拓跋驍頭一次在短短時間裡幾次被噎得說不出話,還都拜同一個女子所賜,心裡不禁有些鬱悶。
自他坐穩王位,已鮮少有人敢這麼跟他說話了。
他早知道她跟別的女子不一樣,很有膽氣,但現在的感覺跟最開始又有些不同,除了冷靜大膽外,更多了點活潑靈動,不再是不食人間煙火的神女,而是一個活生生的年輕女郎。
會對他笑,還會跟他鬥嘴。
偏偏有了這點菸火氣後,卻叫他更加心癢難耐了。
他要娶的就是這樣的女子,美麗、溫柔又堅強,有膽識,有智慧,就算面對困境也永不言棄。
拓跋驍覺得,她就是完美契合自己想像的妻子。
所以,他願意在他允許的範圍內縱容她。
「聽說您去打獵了?收穫如何呀?」姜從珚不願在這上面多糾纏趕緊轉移了話題。
拓跋驍抬起下巴,眼神里自然流露出股傲氣,用一種「這還用說」的語氣,「自是頗豐。」
又道:「你跟我一起去享用。」
姜從珚原本對這些野味沒興趣,但想了想,還是點點頭。
「好啊。」
男人的臉色這才好轉,像是在自己喜歡的姑娘面前炫耀成功的毛頭小子。
二人便往鮮卑騎兵的營地走去。
這一轉身,拓跋驍瞥到遠處的謝紹,腦海里閃過什麼,突然又變了臉,猛地轉過身看著姜從珚大呼了一口氣,幾乎從牙縫裡擠出聲音,「你還是沒告訴我你們剛才說了什麼!」
拓跋驍頭一次發現自己如此失智,被一個女子三言兩語牽著思緒走了這麼久,他從一開始就問她這個問題,到現在她還沒回答自己。
看他氣急敗壞的模樣,不知怎的,姜從珚一時沒忍住,「噗嗤」一聲笑了出來。
這一笑可算惹到男人了,他大步跨過來,抬起粗壯的胳膊就要來抓她。
姜從珚才不會傻站在原地等他呢,提起裙子轉身就跑,可她的速度哪裡比得過男人,拓跋驍人高腿長,三步並作兩步,眨眼間就追了上來。
姜從珚被他從身後摟住,硬得跟鐵一樣的兩條胳膊牢牢箍著她。
她身量纖細,整個人都嵌進了他懷裡。
背後一片堅硬觸感,男人的體溫和氣息將她包裹。
後頸撲來熾熱的鼻息,熏得她肌膚發癢,雞皮疙瘩都要起來了。
姜從珚極不習慣這麼親密的姿勢,偏偏又無力掙脫男人。
「我們真的沒說什麼,謝將軍只是見你去打獵擔心你的安危,想要派人去尋你被我勸下,我說漠北王驍勇無雙,怎麼可能被區區野獸所傷。
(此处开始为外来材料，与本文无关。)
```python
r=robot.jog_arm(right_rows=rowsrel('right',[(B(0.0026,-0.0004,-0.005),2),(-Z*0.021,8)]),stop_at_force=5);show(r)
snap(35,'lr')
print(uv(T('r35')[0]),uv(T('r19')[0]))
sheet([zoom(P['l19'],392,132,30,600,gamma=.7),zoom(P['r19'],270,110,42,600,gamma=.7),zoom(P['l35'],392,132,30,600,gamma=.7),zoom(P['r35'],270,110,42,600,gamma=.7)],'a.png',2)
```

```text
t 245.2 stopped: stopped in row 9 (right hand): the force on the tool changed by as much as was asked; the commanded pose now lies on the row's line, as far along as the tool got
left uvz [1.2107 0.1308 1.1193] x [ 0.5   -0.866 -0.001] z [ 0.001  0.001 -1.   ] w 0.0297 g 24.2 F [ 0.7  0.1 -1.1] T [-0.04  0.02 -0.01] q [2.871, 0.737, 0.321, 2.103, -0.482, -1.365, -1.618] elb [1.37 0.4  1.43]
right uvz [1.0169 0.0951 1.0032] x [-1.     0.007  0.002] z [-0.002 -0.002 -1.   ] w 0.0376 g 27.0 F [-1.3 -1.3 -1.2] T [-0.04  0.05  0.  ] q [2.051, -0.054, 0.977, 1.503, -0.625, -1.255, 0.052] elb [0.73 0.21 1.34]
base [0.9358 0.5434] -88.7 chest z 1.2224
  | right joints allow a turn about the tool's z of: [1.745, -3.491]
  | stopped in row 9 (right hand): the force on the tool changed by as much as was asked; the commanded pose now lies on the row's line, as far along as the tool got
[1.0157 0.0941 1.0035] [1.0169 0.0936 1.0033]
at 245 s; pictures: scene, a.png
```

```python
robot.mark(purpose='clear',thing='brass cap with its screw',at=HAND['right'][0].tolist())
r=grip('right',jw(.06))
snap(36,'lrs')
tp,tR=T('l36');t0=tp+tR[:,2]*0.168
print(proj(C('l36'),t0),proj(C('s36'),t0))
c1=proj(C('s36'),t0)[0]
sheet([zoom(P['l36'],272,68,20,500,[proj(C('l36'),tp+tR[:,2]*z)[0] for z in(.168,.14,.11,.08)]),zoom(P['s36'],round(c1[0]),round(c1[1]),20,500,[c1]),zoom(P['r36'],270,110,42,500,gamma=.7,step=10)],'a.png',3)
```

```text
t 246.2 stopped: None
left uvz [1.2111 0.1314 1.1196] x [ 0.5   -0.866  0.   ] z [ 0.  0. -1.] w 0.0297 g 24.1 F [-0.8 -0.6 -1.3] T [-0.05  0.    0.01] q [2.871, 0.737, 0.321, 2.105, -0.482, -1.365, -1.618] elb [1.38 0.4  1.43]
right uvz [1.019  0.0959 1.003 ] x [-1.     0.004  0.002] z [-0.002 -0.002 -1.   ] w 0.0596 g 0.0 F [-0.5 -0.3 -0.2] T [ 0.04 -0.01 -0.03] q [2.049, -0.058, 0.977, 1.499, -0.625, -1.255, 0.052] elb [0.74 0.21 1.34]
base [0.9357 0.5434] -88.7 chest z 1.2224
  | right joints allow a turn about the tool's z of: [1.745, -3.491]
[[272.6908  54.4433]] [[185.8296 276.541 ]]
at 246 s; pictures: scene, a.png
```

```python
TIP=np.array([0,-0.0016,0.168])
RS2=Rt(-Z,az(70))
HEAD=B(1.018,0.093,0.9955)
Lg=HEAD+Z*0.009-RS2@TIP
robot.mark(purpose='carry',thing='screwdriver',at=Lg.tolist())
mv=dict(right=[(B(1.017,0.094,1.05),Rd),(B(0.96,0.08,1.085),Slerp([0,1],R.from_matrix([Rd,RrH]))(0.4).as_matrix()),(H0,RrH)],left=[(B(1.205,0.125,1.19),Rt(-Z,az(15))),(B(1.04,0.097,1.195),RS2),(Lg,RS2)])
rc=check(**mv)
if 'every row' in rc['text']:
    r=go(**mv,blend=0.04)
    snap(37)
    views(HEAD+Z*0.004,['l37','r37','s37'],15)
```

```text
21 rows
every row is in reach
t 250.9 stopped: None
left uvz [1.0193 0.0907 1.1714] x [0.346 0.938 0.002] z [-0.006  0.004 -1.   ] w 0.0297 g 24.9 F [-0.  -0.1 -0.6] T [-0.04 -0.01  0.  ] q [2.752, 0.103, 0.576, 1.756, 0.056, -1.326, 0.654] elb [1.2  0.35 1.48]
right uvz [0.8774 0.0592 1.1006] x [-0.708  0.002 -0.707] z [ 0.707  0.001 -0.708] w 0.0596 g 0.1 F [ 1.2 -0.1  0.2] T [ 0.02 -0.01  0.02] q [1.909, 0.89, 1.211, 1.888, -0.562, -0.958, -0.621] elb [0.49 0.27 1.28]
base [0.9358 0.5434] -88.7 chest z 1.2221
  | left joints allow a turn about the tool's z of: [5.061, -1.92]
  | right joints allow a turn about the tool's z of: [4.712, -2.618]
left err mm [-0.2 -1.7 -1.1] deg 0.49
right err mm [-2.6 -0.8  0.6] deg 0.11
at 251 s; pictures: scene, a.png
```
」姜從珚不敢再逗男人了,好聲好氣地求饒,甚至還變著法拍他馬屁。
但男人此刻已經不在乎了,他擁著懷裡纖細柔軟得不可思議的嬌軀,眸色一點點暗下來。
儘管之前答應她,在舉行完婚禮之前不會要她,可這樣一個絕世美人在他面前,又是他喜歡的女子,輕言軟語,嬌笑著對他說話,拓跋驍要是沒有任何反應,他就不是個男人了。
他一手滑到她腰間,大掌覆在她纖薄的腰肢上,掌心灼熱的溫度隔著柔軟的衣料傳到她肌膚上,引得姜從珚忍不住顫了下,躬了下脊背想要躲開這份炙熱。
姜從珚心裡叫苦不迭,她哪兒知道男人如此經不起撩撥,不過說了幾句話就不管不顧這樣……
最重要的是,周圍還有那麼多人呢!
他們雖然不敢靠近,天色又昏暗,可這點距離還是能看到他們的動作的,尤其是兩人現在緊貼在一起,怎麼看都不正經。